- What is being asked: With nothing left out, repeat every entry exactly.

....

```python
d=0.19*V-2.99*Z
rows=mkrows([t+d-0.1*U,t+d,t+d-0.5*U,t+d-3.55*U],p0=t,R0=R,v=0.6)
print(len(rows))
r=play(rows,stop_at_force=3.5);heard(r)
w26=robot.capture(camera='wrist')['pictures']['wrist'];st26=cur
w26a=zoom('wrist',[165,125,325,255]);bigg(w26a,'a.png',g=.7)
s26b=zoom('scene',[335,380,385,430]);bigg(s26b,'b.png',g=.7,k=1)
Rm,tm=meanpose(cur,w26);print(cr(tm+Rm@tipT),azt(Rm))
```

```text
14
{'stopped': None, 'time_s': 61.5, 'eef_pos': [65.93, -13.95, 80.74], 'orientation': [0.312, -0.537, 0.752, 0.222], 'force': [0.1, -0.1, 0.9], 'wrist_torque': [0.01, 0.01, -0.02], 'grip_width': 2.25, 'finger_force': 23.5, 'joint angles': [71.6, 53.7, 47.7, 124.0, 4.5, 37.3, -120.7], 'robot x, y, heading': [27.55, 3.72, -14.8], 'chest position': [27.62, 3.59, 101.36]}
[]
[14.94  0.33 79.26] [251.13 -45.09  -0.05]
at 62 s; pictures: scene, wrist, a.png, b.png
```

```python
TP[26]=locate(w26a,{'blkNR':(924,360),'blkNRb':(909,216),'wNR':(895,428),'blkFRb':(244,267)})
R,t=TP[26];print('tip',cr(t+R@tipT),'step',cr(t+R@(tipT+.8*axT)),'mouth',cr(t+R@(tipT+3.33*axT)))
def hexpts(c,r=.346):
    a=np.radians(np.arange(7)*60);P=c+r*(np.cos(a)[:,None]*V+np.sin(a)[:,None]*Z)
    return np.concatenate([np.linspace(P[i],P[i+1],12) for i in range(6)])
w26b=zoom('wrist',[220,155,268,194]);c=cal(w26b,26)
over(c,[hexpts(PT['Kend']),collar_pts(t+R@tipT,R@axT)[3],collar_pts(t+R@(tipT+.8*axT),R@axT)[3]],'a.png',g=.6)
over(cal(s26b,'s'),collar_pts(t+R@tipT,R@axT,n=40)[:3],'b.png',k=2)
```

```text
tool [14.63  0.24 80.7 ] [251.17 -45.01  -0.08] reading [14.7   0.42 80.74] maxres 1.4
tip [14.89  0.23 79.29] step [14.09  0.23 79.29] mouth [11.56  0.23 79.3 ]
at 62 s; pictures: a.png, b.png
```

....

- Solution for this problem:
```python
d=0.19*V-2.99*Z
rows=mkrows([t+d-0.1*U,t+d,t+d-0.5*U,t+d-3.55*U],p0=t,R0=R,v=0.6)
print(len(rows))
r=play(rows,stop_at_force=3.5);heard(r)
w26=robot.capture(camera='wrist')['pictures']['wrist'];st26=cur
w26a=zoom('wrist',[165,125,325,255]);bigg(w26a,'a.png',g=.7)
s26b=zoom('scene',[335,380,385,430]);bigg(s26b,'b.png',g=.7,k=1)
Rm,tm=meanpose(cur,w26);print(cr(tm+Rm@tipT),azt(Rm))
```

```text
14
{'stopped': None, 'time_s': 61.5, 'eef_pos': [65.93, -13.95, 80.74], 'orientation': [0.312, -0.537, 0.752, 0.222], 'force': [0.1, -0.1, 0.9], 'wrist_torque': [0.01, 0.01, -0.02], 'grip_width': 2.25, 'finger_force': 23.5, 'joint angles': [71.6, 53.7, 47.7, 124.0, 4.5, 37.3, -120.7], 'robot x, y, heading': [27.55, 3.72, -14.8], 'chest position': [27.62, 3.59, 101.36]}
[]
[14.94  0.33 79.26] [251.13 -45.09  -0.05]
at 62 s; pictures: scene, wrist, a.png, b.png
```

```python
TP[26]=locate(w26a,{'blkNR':(924,360),'blkNRb':(909,216),'wNR':(895,428),'blkFRb':(244,267)})
R,t=TP[26];print('tip',cr(t+R@tipT),'step',cr(t+R@(tipT+.8*axT)),'mouth',cr(t+R@(tipT+3.33*axT)))
def hexpts(c,r=.346):
    a=np.radians(np.arange(7)*60);P=c+r*(np.cos(a)[:,None]*V+np.sin(a)[:,None]*Z)
    return np.concatenate([np.linspace(P[i],P[i+1],12) for i in range(6)])
w26b=zoom('wrist',[220,155,268,194]);c=cal(w26b,26)
over(c,[hexpts(PT['Kend']),collar_pts(t+R@tipT,R@axT)[3],collar_pts(t+R@(tipT+.8*axT),R@axT)[3]],'a.png',g=.6)
over(cal(s26b,'s'),collar_pts(t+R@tipT,R@axT,n=40)[:3],'b.png',k=2)
```

```text
tool [14.63  0.24 80.7 ] [251.17 -45.01  -0.08] reading [14.7   0.42 80.74] maxres 1.4
tip [14.89  0.23 79.29] step [14.09  0.23 79.29] mouth [11.56  0.23 79.3 ]
at 62 s; pictures: a.png, b.png
```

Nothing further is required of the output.